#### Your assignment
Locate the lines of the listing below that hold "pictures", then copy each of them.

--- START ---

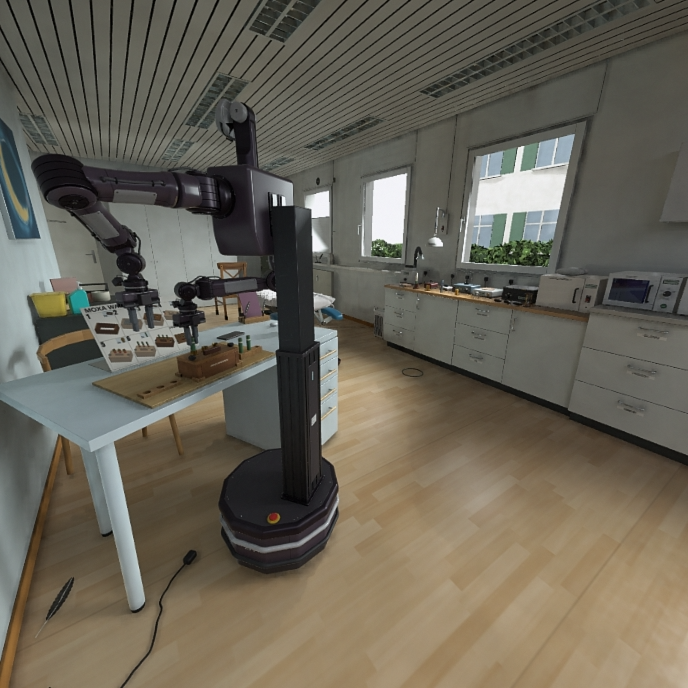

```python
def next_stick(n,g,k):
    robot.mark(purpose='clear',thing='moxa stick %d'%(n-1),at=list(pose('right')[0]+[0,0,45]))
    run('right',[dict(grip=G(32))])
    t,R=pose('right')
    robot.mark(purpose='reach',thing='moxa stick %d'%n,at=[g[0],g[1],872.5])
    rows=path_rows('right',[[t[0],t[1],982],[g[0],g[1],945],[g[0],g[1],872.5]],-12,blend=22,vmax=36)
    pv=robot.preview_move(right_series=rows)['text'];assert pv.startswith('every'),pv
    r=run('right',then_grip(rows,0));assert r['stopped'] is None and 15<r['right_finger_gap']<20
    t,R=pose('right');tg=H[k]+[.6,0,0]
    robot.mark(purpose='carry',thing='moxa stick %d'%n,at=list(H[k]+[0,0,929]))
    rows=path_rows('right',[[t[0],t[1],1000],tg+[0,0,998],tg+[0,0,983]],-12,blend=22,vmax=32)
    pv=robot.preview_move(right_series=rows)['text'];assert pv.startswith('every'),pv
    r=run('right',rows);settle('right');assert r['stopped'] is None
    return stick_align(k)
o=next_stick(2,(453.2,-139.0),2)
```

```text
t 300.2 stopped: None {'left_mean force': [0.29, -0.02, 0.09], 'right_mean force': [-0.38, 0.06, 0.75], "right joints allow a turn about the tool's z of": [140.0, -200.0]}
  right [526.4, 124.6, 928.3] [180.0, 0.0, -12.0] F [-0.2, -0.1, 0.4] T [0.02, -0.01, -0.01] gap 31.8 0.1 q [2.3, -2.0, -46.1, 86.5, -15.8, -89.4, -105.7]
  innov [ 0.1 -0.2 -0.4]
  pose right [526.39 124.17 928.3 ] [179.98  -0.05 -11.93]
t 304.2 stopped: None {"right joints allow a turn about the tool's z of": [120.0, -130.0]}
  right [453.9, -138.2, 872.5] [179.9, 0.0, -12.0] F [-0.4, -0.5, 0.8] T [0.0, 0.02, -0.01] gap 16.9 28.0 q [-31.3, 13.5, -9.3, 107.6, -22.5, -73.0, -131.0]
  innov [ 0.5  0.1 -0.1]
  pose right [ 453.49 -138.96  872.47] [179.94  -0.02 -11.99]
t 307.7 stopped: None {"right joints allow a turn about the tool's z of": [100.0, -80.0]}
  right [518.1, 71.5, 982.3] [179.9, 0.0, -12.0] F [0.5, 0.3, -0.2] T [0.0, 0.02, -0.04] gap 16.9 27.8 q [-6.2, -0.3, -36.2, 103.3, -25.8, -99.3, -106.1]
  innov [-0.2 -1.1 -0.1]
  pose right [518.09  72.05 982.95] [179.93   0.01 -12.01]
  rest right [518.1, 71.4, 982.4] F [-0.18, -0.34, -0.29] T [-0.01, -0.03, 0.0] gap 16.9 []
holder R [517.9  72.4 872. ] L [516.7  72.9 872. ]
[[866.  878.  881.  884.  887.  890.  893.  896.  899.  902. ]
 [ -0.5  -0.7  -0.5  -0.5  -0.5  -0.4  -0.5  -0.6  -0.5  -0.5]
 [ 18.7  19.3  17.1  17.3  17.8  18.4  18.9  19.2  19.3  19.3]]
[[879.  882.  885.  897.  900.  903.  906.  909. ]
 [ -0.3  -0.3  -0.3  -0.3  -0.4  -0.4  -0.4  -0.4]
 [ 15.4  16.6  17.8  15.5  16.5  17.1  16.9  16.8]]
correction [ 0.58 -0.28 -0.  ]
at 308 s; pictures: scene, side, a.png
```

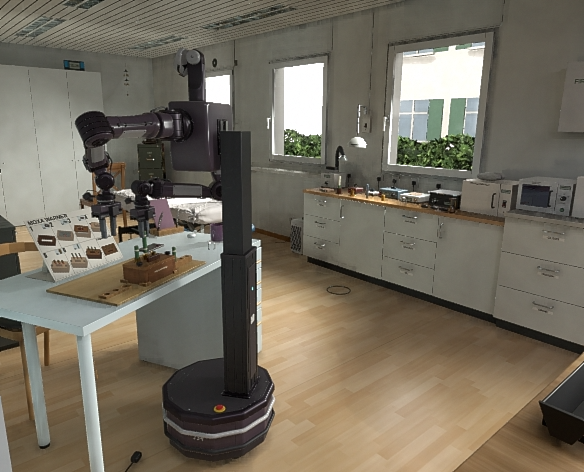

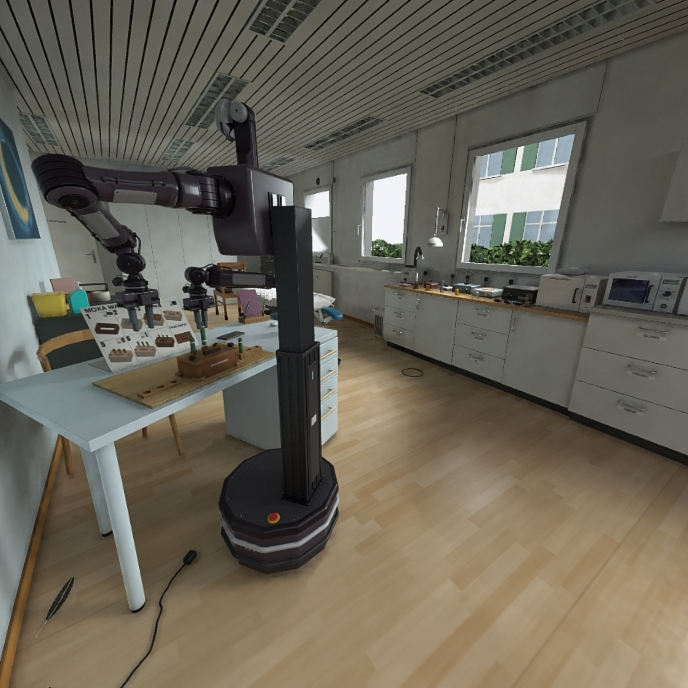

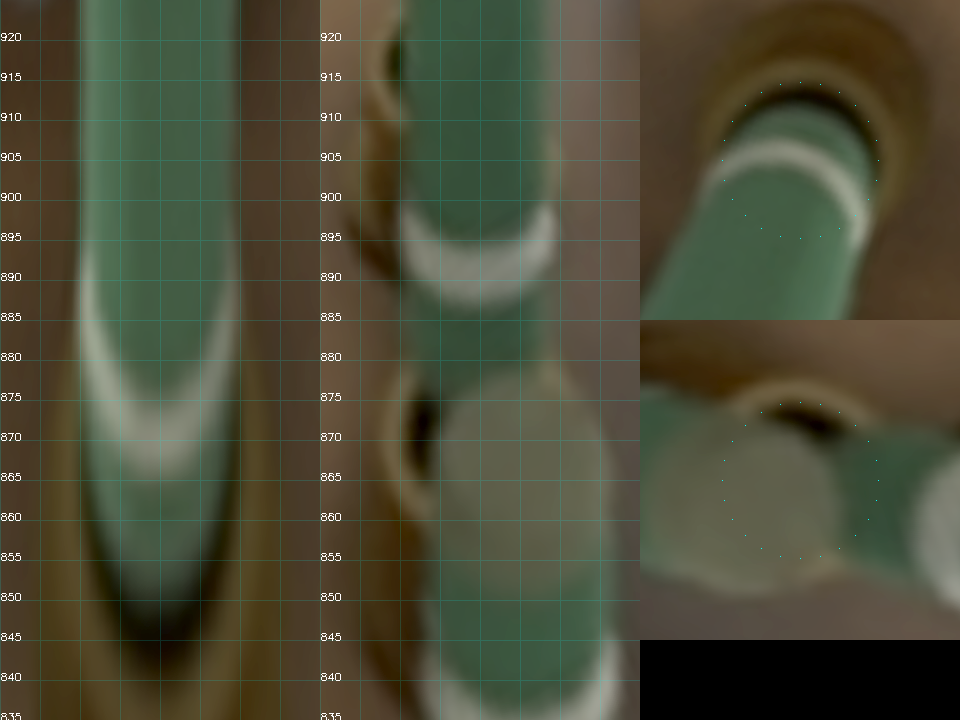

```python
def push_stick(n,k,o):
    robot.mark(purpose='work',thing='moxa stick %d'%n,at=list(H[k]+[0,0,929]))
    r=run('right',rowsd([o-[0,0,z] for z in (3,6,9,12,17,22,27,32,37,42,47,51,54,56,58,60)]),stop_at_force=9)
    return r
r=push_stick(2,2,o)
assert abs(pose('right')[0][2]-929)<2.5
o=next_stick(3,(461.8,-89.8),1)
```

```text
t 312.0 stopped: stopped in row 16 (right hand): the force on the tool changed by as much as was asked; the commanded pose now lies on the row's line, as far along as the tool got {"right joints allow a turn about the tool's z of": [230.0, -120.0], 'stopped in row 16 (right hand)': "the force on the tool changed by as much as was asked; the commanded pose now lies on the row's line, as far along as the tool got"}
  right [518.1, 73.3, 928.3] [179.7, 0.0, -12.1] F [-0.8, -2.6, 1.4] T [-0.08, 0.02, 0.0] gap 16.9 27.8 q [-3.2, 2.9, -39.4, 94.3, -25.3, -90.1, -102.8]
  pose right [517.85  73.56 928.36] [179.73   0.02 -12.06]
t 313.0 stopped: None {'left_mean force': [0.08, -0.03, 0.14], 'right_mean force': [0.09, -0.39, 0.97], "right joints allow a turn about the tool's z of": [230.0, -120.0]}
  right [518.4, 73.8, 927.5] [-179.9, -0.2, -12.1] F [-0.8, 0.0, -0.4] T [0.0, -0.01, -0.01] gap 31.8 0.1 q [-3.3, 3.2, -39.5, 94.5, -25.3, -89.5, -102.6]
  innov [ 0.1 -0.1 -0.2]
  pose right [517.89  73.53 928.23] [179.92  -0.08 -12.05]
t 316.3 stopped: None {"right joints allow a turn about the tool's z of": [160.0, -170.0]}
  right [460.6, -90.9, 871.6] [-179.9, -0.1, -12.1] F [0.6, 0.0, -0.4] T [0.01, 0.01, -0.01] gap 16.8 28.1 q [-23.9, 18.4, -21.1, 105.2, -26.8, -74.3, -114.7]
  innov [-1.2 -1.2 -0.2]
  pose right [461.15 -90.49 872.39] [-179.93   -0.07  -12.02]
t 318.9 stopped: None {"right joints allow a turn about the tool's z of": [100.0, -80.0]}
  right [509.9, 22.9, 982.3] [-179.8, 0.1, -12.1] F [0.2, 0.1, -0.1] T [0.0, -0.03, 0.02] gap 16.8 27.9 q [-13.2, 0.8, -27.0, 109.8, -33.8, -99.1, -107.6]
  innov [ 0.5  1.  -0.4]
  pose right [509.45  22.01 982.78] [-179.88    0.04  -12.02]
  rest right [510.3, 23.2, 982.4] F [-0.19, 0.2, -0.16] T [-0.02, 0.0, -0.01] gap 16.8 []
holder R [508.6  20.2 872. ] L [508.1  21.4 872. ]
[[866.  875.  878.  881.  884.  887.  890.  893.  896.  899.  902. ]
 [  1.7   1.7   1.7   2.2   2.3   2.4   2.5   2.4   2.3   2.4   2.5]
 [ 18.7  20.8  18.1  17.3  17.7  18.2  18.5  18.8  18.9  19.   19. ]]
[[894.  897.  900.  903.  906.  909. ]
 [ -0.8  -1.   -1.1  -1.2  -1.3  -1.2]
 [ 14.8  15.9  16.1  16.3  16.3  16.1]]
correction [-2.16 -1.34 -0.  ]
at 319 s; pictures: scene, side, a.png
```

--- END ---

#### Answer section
at 308 s; pictures: scene, side, a.png
at 319 s; pictures: scene, side, a.png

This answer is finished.